Commençons par dire de quoi ça parle. Faisons un résumé. Ou non. Pour ne pas risquer le faux pas, cite à nouveau la quatrième de couverture : “Une ile sauvage du sud de l’Alaska, accessible uniquement par bateau ou hydravion, tout en forêts humides et montagnes escarpées. C’est dans ce décor que Jim décide d’emmener son fils de treize ans pour y vivre dans une cabane isolée, une année durant. Après une succession d’échecs personnels, il voit là l’occasion de prendre un nouveau départ et de renouer avec ce garçon qu’il connait si mal. Mais la rigueur de cette vie et les défaillances du père ne tardent pas à transformer ce séjour en cauchemar. Jusqu’au drame violent et imprévisible qui scellera leur destin”. Ce fils de 13 ans c’est Roy. On suit leur arrivée sur l’ile à travers ses yeux. On vit avec lui leur découverte des lieux, l’installation et la préparation pour l’hiver. On devine très rapidement que tout ceci n’est pas une bonne idée. On sent monter la tension et l’angoisse. Angoisse accentuée par la description du paysage de Sukkwan Island qui nous amène loin des clichés habituels sur les iles. La nature semble hostile à Sukkwan Island. Hostile parce que très présente, indomptable, dominatrice. Hostile parce que c’est à l’homme de s’y adapter et que cette adaptation n’est pas de tout repos. Que fait cet homme dans un lieu pareil avec son fils de 13 ans? 

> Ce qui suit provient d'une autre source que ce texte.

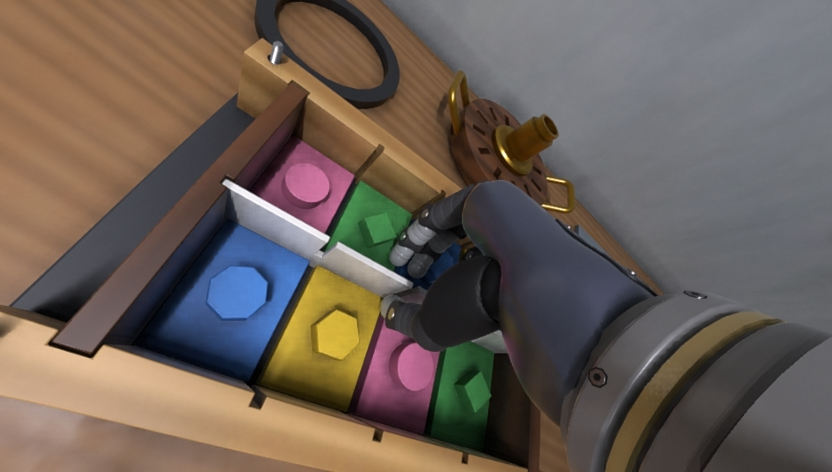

13 ans. Qu’est ce que je faisais à cet age? J’étais en classe; je commençais à m’intéresser aux garçons; je portais mes premiers gloss; je me rebellais doucement; je faisais la grande mais j’étais encore un bébé. La responsabilité qui incombe à Rob sur cette ile, ses réactions et actions ne sont pas celles d’un enfant de 13 ans. Elles ne le sont plus en tout cas. On finit par oublier son age. On finit par oublier que c’est un bébé.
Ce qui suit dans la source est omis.